In addition, the Court is disturbed by the fact that it has had to order both parties to file English language translations to exhibits on numerous occasions throughout this case. Local Rule 108.1 requires that any document filed with this Court in a language other than English be accompanied by a certified translation. Despite this well-established rule, Plaintiff has opted to file her Motion in Opposition to co-Defendant HIMA's Motion for Partial Summary Judgment (docket No. 76) with Spanish language exhibits. Because the deposition excerpt attached to Plaintiffs motion is in Spanish, and Plaintiff did not provide an English translation upon filing, the Court DECLINES to consider the exhibits as part of the record on summary judgment. The Court also WILL NOT accept the English translations filed nine days later. See Local Rule 108.1; see also Gonzalez-Morales v. Hernandez-Arencibia, 221 F.3d 45, 50 n. 4 (1st Cir. 2000) (finding that appellants had waived arguments premised on documents for which they had not provided translations); US. for Use and Ben. of Elec. Machinery Enteprises of Puerto Rico, Inc. v. Fraya, S.E. and Continental Ins. Co., 145 F.3d 1, 3 (1st Cir. 1998) (Pieras J.).
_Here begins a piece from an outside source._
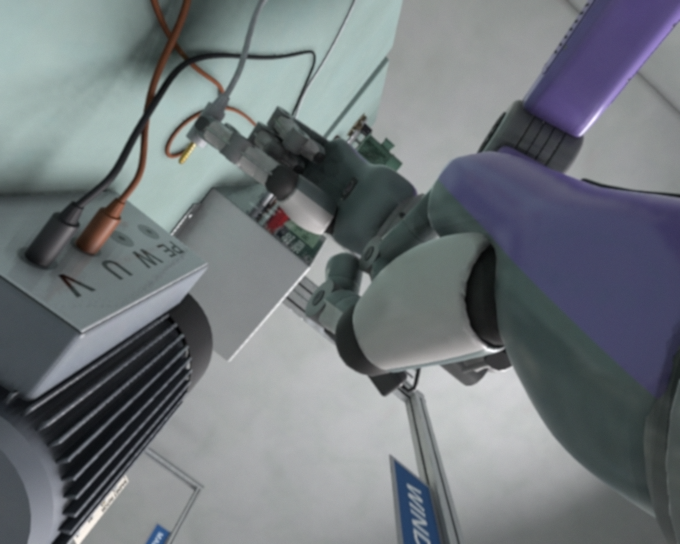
The primary summary judgment motion before the Court is for dismissal based on lack of diversity jurisdiction. For reasons stated herein, this Court GRANTS Defendant's Motion for Summary Judgment based on Lack of Subject Matter Jurisdiction. The Court need only proceed to address findings of fact and conclusions of law with respect to diversity jurisdiction because, as a result of its finding that it lacks subject matter jurisdiction over this action, HIMA's partial summary judgment motion on the merits is rendered MOOT.
II. UNCONTESTED FACTS
Based on the record and the parties' contentions, the Court finds the following facts to be undisputed:
1. At the time that she filed the Complaint Plaintiff was 57 years old.
2. On August 12, 2000, Plaintiff was deposed.
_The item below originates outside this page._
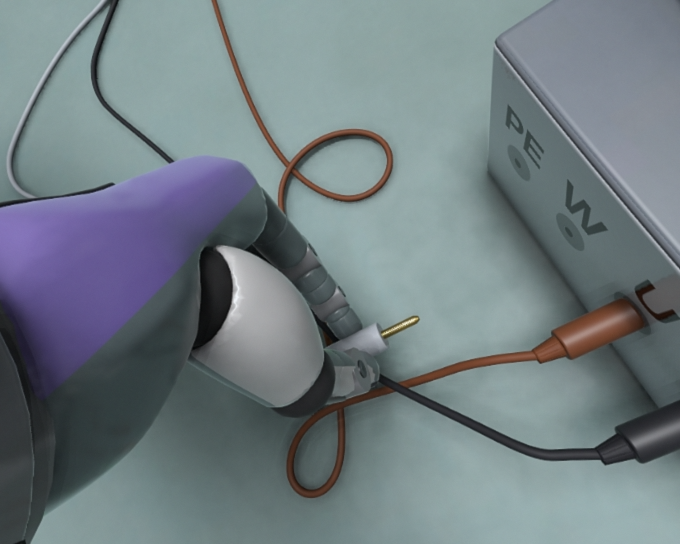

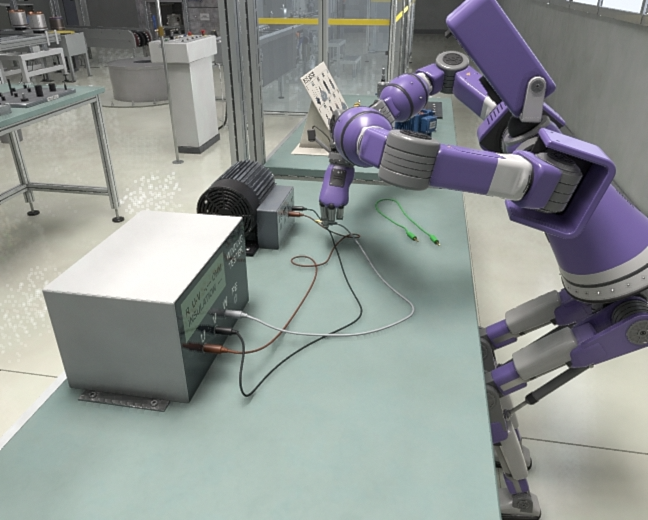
3. During the August 12, 2000 deposition, when asked the question "Where do you live now?", Plaintiff replied "E-21 1 Street, Condado . . . now? That thing is that that is my house."
4. Plaintiff's husband was in the United States Army.
5. Plaintiff married her husband in 1963. Her husband and adult daughter live in Puerto Rico.
6. Plaintiff lived in Caguas, Puerto Rico for all of her life except from 1963 to 1977 when she lived with her husband in New York. She returned to Puerto Rico in 1977.
7. On January 28, 2000, Plaintiff left Puerto Rico and moved into her cousin's home at 1335 Balcon Avenue in the Bronx, New York.
8. Plaintiff filed her Complaint in the instant action on February 9, 2000, approximately twelve (12) days after leaving Puerto Rico.
9. Plaintiff receives medical treatment in New York.
10. Plaintiff was issued two interim drivers licenses for the state of New York.
11. Plaintiff does not own any property in New York.
12. On February 9, 2000, Plaintiff was not registered to vote in New York.
13. Plaintiff is not employed in New York.
14. Plaintiff does not own any bank accounts in New York.
15. Plaintiff owns two properties in Puerto Rico; a home at Condado Moderno in Caguas, Puerto Rico and Seminar Child Care Center located at B-27 Estanbol St. in Caguas, which is her family's business.
16. Plaintiff worked at Seminar Child Care Center as a child-care worker until February 8, 1999, two days before her colonoscopy.
17. Co-Defendant Dr. Rafael E. Medina Rivera is a physician licensed to practice medicine within the Commonwealth of Puerto Rico, and maintains an office to practice medicine in Caguas, Puerto Rico.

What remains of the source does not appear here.